Moderner Tanz:Exquisite Corpse Extra - So manche schöne Leich'

Exquisite Corpse

"Me inside Me": Carlos Blanco als optimaler Interpret seines Stücks.

(Foto: Bettina Stöß)

Junge Choreografen präsentieren sich in Nürnberg mit "Exquisite Corpse Extra".

Von Eva-Elisabeth Fischer, Nürnberg

Der Titel klingt pikant. "Exquisite Corpse Extra". Hinter dieser superben Leich' verbirgt sich einer jener Abende, die an subventionierten Ballettbühnen üblich und gelegentlich durchaus lebendig sind: Junge Choreografen präsentieren darin erstmals ihre Arbeit, beim Nürnberger Ballett ist das üblich seit 2011. In diesem Jahr müssen die Zuschauerreihen leer bleiben, und so läuft die Vorstellung, wie derzeit üblich, de facto ins Schwarze. Dass dabei die große Bühne des Nürnberger Opernhauses bespielt wurde, ist schwer zu glauben und lässt sich optisch kaum nachvollziehen.

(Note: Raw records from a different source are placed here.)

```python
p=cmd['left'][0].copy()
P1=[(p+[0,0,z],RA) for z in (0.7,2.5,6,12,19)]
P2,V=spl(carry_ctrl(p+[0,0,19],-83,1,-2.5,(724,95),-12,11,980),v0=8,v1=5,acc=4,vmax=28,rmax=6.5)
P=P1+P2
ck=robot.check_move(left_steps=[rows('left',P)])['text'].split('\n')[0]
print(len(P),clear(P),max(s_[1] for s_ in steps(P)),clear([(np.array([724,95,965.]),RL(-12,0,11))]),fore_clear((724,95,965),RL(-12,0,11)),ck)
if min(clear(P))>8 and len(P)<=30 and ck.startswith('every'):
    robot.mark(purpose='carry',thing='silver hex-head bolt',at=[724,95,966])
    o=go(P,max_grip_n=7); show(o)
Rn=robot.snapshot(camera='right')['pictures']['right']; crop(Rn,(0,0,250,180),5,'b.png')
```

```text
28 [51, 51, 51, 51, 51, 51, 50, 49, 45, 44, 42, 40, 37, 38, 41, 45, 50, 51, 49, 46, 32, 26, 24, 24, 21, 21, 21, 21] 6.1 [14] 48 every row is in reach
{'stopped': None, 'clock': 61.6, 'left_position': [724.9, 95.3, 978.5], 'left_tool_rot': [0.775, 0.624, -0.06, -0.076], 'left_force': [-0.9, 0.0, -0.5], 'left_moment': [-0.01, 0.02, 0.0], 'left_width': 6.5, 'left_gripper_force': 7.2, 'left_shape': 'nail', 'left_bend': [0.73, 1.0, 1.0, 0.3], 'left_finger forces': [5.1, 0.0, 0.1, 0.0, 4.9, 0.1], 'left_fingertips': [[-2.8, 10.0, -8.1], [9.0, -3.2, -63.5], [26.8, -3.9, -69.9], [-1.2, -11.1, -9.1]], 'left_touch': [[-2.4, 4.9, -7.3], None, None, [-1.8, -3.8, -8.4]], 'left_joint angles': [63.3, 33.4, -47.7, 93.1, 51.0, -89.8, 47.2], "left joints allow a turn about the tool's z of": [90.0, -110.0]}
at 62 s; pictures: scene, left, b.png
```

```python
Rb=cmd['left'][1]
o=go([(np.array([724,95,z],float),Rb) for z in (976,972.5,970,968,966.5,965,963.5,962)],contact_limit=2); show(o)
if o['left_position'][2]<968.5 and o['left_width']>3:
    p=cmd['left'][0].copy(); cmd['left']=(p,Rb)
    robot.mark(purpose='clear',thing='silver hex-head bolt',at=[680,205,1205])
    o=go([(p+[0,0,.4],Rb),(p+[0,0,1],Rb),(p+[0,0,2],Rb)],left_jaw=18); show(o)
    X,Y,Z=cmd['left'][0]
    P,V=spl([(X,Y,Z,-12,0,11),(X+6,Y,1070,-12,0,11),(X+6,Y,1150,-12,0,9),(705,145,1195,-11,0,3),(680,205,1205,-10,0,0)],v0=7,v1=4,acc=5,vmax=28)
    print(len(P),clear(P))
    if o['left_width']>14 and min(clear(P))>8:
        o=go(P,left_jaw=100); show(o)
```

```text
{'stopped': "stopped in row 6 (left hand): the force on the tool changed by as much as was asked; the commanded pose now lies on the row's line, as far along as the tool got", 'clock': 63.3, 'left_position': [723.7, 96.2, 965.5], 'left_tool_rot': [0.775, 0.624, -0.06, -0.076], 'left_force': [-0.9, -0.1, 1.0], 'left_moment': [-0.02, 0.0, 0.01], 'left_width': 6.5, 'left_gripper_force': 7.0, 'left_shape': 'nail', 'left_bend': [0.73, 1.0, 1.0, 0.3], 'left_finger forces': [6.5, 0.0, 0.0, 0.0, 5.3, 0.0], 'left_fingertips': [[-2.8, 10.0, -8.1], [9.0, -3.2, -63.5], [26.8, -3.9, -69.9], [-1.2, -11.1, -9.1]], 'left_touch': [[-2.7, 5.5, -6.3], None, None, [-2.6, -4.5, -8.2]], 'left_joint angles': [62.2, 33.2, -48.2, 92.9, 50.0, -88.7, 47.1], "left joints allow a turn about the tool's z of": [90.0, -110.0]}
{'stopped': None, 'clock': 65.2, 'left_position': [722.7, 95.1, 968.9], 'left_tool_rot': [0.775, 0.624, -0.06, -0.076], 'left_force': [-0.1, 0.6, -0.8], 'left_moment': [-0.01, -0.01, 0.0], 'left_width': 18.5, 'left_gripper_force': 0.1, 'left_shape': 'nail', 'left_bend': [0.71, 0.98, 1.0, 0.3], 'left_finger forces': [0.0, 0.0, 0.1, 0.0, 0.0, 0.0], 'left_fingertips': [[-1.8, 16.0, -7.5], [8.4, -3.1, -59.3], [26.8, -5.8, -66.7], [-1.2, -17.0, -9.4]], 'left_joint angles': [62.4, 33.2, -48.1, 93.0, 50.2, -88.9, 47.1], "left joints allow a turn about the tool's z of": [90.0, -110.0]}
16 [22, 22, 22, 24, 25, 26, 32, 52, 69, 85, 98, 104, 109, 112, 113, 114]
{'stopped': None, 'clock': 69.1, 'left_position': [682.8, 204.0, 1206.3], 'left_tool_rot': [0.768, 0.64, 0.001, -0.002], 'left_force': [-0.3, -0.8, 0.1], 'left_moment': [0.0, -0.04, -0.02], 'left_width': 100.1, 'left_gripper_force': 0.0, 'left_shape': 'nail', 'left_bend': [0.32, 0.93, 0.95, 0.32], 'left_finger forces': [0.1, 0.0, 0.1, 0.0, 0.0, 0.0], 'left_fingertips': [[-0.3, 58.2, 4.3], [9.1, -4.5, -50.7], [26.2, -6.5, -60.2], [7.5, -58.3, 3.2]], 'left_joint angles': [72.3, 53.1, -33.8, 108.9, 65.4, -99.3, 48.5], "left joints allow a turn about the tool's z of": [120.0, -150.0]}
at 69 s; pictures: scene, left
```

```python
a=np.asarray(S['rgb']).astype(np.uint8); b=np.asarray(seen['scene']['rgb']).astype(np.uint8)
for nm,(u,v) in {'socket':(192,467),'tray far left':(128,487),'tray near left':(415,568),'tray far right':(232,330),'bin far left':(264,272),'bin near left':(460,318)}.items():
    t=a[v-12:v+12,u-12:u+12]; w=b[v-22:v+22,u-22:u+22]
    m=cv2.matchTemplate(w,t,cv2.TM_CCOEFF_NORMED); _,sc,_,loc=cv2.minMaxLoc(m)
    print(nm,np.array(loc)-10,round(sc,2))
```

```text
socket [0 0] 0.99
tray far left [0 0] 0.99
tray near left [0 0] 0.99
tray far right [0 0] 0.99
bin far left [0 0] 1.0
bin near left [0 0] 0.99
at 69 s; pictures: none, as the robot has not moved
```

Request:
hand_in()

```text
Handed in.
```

Eine Serie von acht Stücken in drei Episoden kommt zur Aufführung. Das Spielerische hat dabei Priorität. Zunächst stellen nur drei Mitglieder des Balletts, Carlos Blanco, Edward Nunes und Andy Fernández, ihre minutenkurzen Tanzminiaturen vor. Programmatisch folgt man den Surrealisten um André Breton. Bei derlei Exerzitien einer Runde ausgesuchter Spinner war es geboten, den kritischen Geist auszuschalten, wenn sie einen langen Satz figürlich fortschrieben, ohne den jeweils vorhergehenden Beitrag gelesen zu haben. Andersherum könnte man als Betrachter das Dreierlei der präsentierten choreografischen Häppchen allen Divergenzen zum Trotz miteinander in Beziehung setzen. Als Zuschauer neigt man ja immer dazu, einen Sinnzusammenhang herstellen zu wollen. Und, siehe da, das funktioniert sogar!

Zehn Minuten sind kurz, können aber auch sehr lang sein, gemessen daran, ob ein Choreograf es versteht, Spannung aufrecht zu erhalten. Das gilt auf jeden Fall für die hochexpressive solistische Innenschau des Kubaners Carlos Blanco mit "Me Inside Me". Platterdings beim Wort genommen, stellt sich hier der Protagonist in komplexesten, bodennahen Posen zu markerschütterndem kehligem Gesang buchstäblich immer wieder selbst ein Bein - sich darüber krümmend in sichtbarer Seelenpein. In der Folge thematisiert der Brasilianer Edward Nunes in "Maria" das Leiden der Frauen am Machismo. Die eigene Mutter hat er dabei vor Augen. Sechs Frauen in weißen Hemdchen erzählen mit Schreckensgesten - Hände vor dem Mund, die Arme barmend vor der Brust - in Tanztheatermanier von Unterdrückung.

Epigonales wie dieses ist in solchen Programmen durchaus erlaubt, denn junge Choreografen müssen sich ja erst einmal an Vorbildern orientieren, um Eigenes zu entwickeln. Der Amerikaner mit puerto-ricanischen Wurzeln Andy Fernández allerdings scheitert an solchem Ehrgeiz. Er versucht, das kodifizierte System des Hip-Hop in "Music for Spirit Monkeys" zu unterlaufen. Also nimmt er den Moves den Drive, das Machogehabe und die kämpferische Attacke. Da ist dann leider komplett die Luft raus.